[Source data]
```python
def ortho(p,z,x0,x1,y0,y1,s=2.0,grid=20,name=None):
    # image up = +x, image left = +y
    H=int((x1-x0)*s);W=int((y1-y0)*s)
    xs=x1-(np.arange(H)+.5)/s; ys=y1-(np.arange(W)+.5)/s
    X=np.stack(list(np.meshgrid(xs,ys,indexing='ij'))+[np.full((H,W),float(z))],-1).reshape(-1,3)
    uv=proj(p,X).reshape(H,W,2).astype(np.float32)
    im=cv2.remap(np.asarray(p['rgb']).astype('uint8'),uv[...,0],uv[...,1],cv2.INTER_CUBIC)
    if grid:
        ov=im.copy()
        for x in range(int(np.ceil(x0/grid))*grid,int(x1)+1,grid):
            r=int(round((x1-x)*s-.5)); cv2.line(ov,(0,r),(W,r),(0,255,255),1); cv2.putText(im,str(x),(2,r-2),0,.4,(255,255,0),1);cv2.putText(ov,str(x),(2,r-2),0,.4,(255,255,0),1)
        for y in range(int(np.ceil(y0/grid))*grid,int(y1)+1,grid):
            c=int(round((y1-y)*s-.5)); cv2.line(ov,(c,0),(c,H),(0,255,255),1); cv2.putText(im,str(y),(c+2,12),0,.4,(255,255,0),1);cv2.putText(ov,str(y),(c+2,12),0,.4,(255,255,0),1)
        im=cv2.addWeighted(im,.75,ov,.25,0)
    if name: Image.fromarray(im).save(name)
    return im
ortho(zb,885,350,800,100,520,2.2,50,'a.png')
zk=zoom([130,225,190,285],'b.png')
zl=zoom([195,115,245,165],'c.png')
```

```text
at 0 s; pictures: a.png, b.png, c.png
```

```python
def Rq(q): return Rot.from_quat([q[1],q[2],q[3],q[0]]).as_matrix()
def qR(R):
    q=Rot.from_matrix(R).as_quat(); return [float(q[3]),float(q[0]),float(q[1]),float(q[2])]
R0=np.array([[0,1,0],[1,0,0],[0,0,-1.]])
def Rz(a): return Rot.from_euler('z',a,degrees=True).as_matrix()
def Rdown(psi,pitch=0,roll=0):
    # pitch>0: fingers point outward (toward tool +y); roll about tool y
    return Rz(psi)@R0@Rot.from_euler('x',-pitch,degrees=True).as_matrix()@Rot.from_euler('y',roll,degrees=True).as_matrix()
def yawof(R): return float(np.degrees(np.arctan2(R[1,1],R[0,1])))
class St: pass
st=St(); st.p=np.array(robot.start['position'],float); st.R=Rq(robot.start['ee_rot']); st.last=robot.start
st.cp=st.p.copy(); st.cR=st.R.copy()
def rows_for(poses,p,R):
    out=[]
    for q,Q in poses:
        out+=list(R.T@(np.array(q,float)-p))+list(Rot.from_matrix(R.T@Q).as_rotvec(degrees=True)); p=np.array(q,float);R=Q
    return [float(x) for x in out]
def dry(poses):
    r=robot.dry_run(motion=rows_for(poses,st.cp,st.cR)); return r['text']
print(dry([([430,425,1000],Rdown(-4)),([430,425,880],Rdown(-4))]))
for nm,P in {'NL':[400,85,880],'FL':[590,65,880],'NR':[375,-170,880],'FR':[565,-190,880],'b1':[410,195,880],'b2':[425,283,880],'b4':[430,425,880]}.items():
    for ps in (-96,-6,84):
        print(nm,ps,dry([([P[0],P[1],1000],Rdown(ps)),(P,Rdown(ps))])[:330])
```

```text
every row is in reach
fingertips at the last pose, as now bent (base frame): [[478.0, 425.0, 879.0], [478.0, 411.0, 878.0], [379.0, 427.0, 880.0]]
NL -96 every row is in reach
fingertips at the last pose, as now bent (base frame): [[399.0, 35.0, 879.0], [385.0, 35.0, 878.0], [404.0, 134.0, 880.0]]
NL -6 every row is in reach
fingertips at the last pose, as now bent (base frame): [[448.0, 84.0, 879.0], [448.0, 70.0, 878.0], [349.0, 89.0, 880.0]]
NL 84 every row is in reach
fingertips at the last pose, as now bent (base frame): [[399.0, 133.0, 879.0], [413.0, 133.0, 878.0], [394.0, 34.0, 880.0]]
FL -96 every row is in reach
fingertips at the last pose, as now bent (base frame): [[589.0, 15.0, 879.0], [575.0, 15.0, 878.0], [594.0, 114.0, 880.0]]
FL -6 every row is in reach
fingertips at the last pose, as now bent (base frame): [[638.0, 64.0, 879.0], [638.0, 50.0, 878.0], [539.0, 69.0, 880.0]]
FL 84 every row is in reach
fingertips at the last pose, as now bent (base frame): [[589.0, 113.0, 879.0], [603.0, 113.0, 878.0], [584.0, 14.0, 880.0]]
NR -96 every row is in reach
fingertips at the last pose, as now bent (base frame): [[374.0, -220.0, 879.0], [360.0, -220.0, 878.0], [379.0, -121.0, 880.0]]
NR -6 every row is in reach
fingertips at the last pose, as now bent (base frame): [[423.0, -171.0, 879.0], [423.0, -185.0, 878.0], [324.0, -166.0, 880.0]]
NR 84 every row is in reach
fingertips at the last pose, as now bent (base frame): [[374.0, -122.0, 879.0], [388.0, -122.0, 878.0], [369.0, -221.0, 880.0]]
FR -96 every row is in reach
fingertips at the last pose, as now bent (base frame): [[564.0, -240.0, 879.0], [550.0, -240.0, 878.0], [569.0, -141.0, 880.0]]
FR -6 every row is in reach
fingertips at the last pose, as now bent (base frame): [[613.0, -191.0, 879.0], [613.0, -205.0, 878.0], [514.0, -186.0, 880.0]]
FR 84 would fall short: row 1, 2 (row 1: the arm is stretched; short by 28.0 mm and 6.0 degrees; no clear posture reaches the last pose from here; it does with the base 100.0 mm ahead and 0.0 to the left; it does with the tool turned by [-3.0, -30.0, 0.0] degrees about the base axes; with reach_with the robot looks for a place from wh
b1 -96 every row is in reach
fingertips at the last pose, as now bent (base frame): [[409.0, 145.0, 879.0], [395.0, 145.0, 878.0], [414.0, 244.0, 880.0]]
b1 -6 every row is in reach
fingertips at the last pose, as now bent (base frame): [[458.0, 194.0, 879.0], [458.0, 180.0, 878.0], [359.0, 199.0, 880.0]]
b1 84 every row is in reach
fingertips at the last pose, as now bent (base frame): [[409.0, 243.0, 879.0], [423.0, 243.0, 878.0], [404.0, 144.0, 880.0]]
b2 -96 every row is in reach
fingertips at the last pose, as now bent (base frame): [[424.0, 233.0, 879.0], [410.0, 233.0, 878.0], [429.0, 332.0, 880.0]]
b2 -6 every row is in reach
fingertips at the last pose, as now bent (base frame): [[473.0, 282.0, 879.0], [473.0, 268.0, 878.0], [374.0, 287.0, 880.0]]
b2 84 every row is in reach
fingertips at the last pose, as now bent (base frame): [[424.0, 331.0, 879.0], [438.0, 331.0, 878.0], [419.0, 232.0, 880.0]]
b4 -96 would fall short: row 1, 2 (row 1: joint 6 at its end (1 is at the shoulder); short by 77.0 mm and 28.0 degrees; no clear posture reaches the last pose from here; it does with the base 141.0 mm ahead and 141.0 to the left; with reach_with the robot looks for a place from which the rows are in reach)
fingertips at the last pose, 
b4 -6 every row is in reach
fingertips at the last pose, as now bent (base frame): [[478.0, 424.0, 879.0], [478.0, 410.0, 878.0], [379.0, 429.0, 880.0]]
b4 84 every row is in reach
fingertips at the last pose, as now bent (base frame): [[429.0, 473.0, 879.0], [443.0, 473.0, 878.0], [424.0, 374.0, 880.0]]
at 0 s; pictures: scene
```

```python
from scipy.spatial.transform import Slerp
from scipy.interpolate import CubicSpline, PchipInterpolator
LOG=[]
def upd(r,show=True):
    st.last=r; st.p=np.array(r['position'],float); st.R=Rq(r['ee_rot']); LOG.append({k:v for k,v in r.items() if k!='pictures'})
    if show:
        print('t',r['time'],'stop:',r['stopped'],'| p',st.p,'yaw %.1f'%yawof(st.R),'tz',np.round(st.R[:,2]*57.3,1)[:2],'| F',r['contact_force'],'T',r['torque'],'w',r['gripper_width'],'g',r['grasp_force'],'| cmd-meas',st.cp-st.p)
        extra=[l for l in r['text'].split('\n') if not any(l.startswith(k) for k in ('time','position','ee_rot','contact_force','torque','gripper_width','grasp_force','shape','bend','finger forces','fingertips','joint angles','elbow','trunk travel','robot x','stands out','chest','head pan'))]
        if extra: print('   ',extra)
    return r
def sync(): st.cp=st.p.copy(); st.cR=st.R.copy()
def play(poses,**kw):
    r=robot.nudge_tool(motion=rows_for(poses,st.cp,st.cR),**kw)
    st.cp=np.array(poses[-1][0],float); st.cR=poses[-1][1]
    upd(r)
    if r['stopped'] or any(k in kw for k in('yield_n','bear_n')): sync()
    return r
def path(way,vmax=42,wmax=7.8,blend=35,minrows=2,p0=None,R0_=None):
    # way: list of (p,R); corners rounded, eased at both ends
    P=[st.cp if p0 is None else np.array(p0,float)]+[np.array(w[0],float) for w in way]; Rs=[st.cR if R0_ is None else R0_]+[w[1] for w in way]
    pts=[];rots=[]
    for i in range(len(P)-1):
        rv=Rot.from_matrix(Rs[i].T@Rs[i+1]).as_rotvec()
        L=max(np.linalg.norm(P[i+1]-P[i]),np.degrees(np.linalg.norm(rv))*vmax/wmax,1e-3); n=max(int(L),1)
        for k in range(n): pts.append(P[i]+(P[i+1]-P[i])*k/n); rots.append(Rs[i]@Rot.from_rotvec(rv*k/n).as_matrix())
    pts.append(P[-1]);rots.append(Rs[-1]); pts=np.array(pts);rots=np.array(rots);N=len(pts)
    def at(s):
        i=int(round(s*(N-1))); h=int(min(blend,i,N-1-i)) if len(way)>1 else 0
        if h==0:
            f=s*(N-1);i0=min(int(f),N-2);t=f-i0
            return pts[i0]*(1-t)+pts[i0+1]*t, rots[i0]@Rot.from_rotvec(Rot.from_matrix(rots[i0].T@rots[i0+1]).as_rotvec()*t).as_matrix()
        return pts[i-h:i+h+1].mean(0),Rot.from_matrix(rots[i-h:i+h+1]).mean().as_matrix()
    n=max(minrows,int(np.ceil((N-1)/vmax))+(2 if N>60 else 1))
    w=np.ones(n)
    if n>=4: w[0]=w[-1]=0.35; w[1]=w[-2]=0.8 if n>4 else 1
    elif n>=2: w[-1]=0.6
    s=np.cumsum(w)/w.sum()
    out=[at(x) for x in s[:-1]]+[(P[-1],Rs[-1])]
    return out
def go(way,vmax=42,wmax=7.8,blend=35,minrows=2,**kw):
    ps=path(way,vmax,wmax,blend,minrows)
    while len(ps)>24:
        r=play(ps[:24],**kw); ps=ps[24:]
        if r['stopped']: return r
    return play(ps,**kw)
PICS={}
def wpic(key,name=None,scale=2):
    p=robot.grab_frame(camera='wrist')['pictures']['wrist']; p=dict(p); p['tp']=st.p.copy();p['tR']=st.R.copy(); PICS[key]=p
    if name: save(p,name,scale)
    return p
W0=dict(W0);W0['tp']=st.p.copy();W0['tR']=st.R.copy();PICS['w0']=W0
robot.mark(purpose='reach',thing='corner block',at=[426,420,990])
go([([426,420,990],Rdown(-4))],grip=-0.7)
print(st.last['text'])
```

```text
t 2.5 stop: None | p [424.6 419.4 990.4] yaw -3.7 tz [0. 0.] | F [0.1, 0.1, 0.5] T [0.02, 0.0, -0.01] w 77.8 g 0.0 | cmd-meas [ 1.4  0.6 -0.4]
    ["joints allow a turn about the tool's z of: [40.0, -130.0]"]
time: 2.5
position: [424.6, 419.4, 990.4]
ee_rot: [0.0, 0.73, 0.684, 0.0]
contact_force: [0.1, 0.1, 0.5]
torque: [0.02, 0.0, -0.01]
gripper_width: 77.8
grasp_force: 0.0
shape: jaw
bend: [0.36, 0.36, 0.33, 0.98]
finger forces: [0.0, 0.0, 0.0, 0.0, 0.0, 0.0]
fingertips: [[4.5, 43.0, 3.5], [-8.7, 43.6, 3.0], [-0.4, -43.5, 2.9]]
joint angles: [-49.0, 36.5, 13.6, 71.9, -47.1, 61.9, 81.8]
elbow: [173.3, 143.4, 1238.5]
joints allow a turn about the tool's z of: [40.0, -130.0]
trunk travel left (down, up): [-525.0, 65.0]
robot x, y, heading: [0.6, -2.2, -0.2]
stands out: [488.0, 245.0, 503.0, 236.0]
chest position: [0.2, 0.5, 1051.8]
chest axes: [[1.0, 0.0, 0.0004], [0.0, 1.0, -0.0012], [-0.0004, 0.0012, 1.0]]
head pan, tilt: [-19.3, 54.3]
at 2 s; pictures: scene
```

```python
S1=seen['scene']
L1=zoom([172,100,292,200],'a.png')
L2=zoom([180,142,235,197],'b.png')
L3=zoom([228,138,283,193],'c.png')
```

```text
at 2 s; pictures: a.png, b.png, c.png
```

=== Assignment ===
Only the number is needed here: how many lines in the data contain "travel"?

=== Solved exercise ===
2